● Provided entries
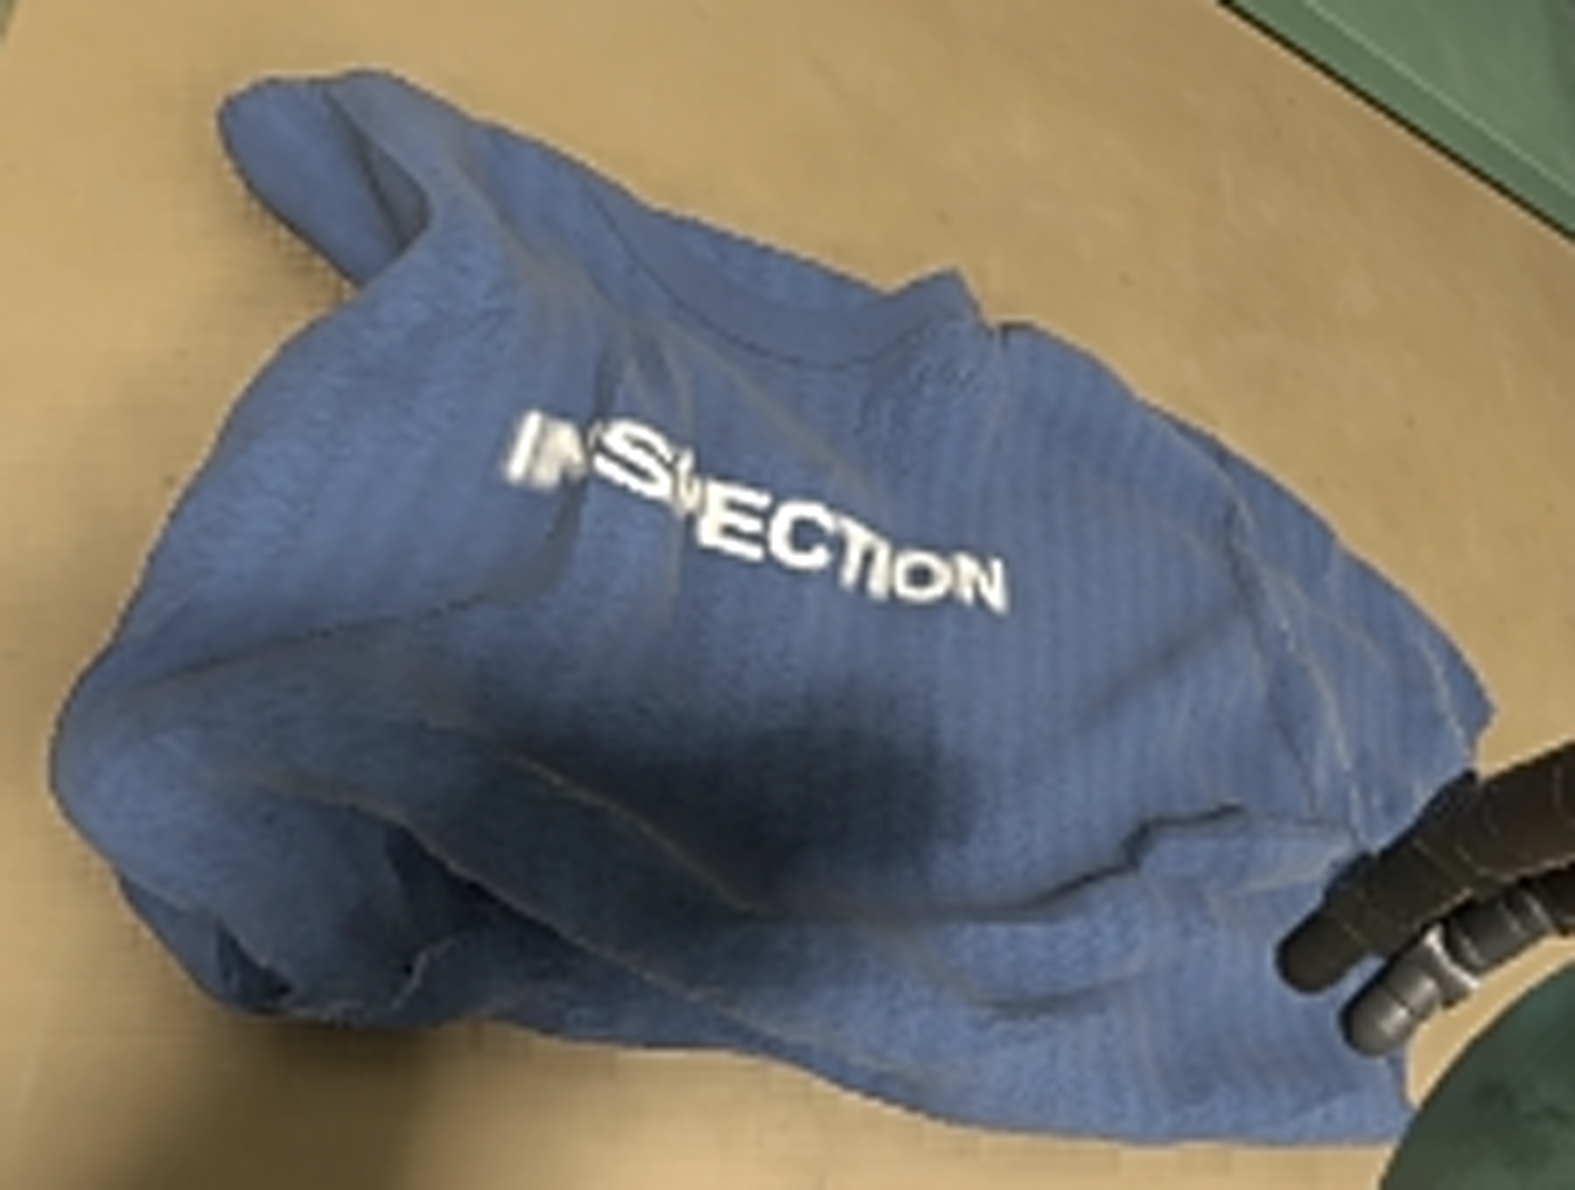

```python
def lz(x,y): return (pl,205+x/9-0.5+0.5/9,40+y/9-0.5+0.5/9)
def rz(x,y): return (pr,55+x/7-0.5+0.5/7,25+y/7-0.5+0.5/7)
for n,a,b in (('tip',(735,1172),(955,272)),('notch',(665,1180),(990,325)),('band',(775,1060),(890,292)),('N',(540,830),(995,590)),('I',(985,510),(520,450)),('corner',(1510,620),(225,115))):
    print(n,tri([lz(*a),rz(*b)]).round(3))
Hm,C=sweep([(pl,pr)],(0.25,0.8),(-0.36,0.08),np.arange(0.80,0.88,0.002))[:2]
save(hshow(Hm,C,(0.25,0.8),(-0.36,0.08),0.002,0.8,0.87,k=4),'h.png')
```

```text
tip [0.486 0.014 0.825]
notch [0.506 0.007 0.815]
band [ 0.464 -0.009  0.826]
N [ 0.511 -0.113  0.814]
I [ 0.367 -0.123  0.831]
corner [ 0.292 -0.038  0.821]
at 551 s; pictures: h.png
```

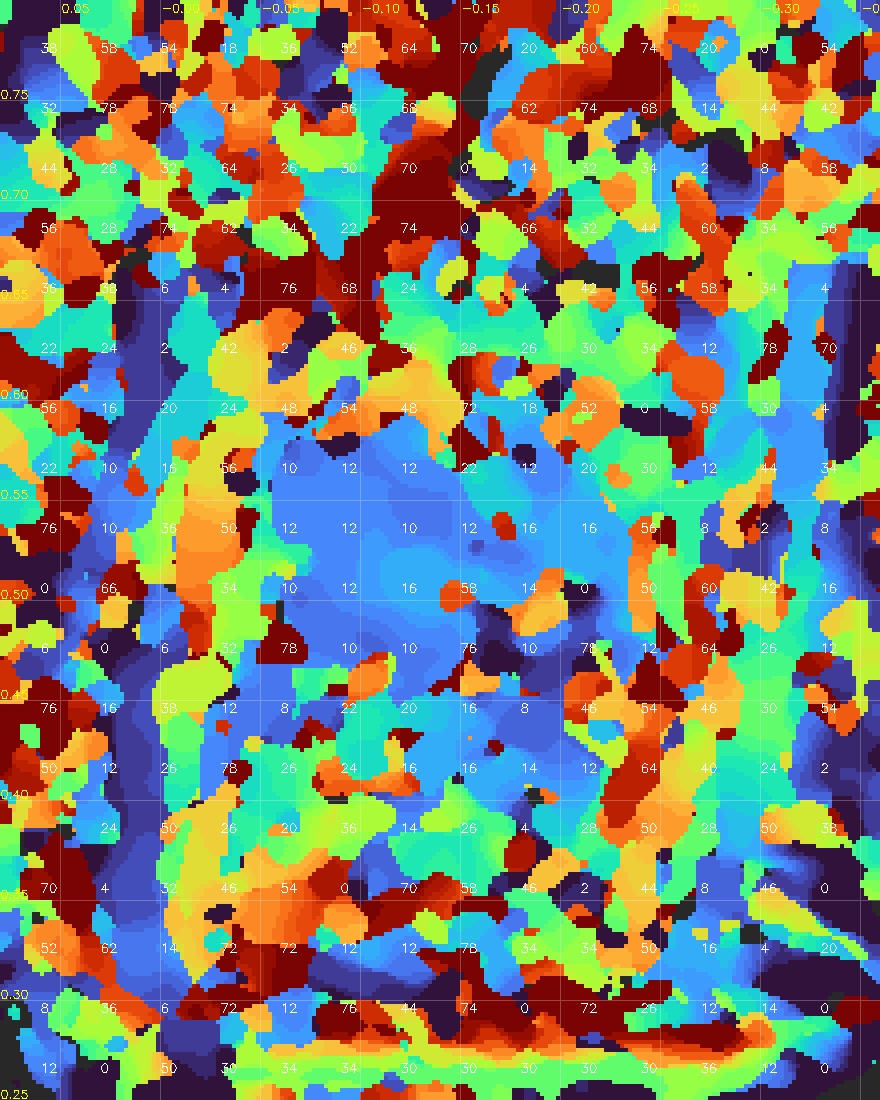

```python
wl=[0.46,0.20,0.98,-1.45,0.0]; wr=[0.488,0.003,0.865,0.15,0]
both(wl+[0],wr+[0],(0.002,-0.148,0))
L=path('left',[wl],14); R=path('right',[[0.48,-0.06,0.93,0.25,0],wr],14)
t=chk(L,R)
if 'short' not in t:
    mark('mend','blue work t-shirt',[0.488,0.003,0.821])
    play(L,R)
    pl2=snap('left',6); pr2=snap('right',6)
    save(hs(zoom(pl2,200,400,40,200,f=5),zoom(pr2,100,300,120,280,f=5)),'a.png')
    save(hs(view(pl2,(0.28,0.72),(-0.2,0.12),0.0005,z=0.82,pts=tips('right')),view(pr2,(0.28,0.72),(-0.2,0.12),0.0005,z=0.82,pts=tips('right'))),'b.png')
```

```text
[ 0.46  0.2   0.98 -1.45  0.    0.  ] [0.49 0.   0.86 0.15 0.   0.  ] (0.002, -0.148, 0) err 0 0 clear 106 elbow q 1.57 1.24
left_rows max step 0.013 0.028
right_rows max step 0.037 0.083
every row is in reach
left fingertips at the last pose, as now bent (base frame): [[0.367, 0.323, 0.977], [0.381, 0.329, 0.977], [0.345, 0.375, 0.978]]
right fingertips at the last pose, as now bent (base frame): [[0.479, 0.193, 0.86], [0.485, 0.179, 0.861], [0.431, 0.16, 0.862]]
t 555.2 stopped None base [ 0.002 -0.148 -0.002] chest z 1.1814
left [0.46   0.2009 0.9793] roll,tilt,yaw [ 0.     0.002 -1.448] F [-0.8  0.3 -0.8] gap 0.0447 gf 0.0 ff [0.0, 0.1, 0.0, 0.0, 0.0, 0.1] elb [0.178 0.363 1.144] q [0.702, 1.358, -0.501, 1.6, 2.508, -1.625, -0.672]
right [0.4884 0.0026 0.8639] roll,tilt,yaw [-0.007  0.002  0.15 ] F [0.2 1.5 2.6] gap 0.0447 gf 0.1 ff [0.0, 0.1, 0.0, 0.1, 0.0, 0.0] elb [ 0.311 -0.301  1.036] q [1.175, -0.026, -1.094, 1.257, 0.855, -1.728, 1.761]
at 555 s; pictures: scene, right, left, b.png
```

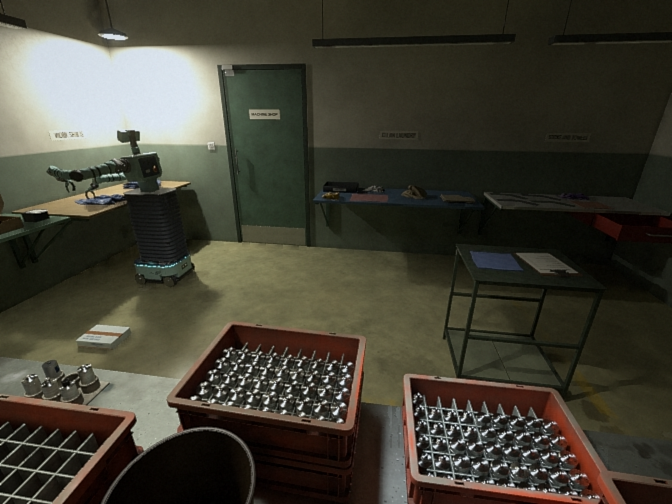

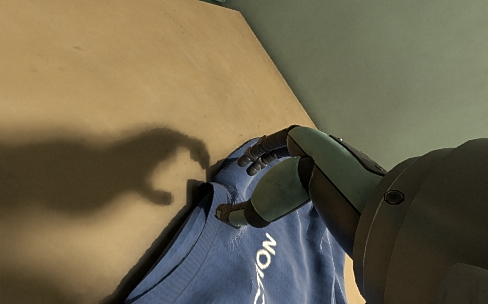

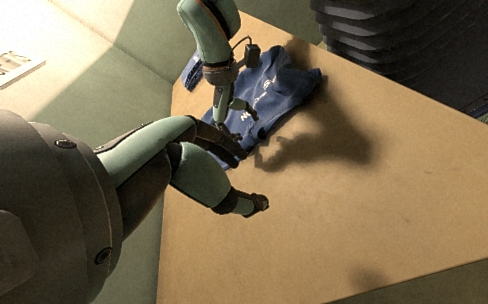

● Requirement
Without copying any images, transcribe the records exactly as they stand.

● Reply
```python
def lz(x,y): return (pl,205+x/9-0.5+0.5/9,40+y/9-0.5+0.5/9)
def rz(x,y): return (pr,55+x/7-0.5+0.5/7,25+y/7-0.5+0.5/7)
for n,a,b in (('tip',(735,1172),(955,272)),('notch',(665,1180),(990,325)),('band',(775,1060),(890,292)),('N',(540,830),(995,590)),('I',(985,510),(520,450)),('corner',(1510,620),(225,115))):
    print(n,tri([lz(*a),rz(*b)]).round(3))
Hm,C=sweep([(pl,pr)],(0.25,0.8),(-0.36,0.08),np.arange(0.80,0.88,0.002))[:2]
save(hshow(Hm,C,(0.25,0.8),(-0.36,0.08),0.002,0.8,0.87,k=4),'h.png')
```

```text
tip [0.486 0.014 0.825]
notch [0.506 0.007 0.815]
band [ 0.464 -0.009  0.826]
N [ 0.511 -0.113  0.814]
I [ 0.367 -0.123  0.831]
corner [ 0.292 -0.038  0.821]
at 551 s; pictures: h.png
```


```python
wl=[0.46,0.20,0.98,-1.45,0.0]; wr=[0.488,0.003,0.865,0.15,0]
both(wl+[0],wr+[0],(0.002,-0.148,0))
L=path('left',[wl],14); R=path('right',[[0.48,-0.06,0.93,0.25,0],wr],14)
t=chk(L,R)
if 'short' not in t:
    mark('mend','blue work t-shirt',[0.488,0.003,0.821])
    play(L,R)
    pl2=snap('left',6); pr2=snap('right',6)
    save(hs(zoom(pl2,200,400,40,200,f=5),zoom(pr2,100,300,120,280,f=5)),'a.png')
    save(hs(view(pl2,(0.28,0.72),(-0.2,0.12),0.0005,z=0.82,pts=tips('right')),view(pr2,(0.28,0.72),(-0.2,0.12),0.0005,z=0.82,pts=tips('right'))),'b.png')
```

```text
[ 0.46  0.2   0.98 -1.45  0.    0.  ] [0.49 0.   0.86 0.15 0.   0.  ] (0.002, -0.148, 0) err 0 0 clear 106 elbow q 1.57 1.24
left_rows max step 0.013 0.028
right_rows max step 0.037 0.083
every row is in reach
left fingertips at the last pose, as now bent (base frame): [[0.367, 0.323, 0.977], [0.381, 0.329, 0.977], [0.345, 0.375, 0.978]]
right fingertips at the last pose, as now bent (base frame): [[0.479, 0.193, 0.86], [0.485, 0.179, 0.861], [0.431, 0.16, 0.862]]
t 555.2 stopped None base [ 0.002 -0.148 -0.002] chest z 1.1814
left [0.46   0.2009 0.9793] roll,tilt,yaw [ 0.     0.002 -1.448] F [-0.8  0.3 -0.8] gap 0.0447 gf 0.0 ff [0.0, 0.1, 0.0, 0.0, 0.0, 0.1] elb [0.178 0.363 1.144] q [0.702, 1.358, -0.501, 1.6, 2.508, -1.625, -0.672]
right [0.4884 0.0026 0.8639] roll,tilt,yaw [-0.007  0.002  0.15 ] F [0.2 1.5 2.6] gap 0.0447 gf 0.1 ff [0.0, 0.1, 0.0, 0.1, 0.0, 0.0] elb [ 0.311 -0.301  1.036] q [1.175, -0.026, -1.094, 1.257, 0.855, -1.728, 1.761]
at 555 s; pictures: scene, right, left, b.png
```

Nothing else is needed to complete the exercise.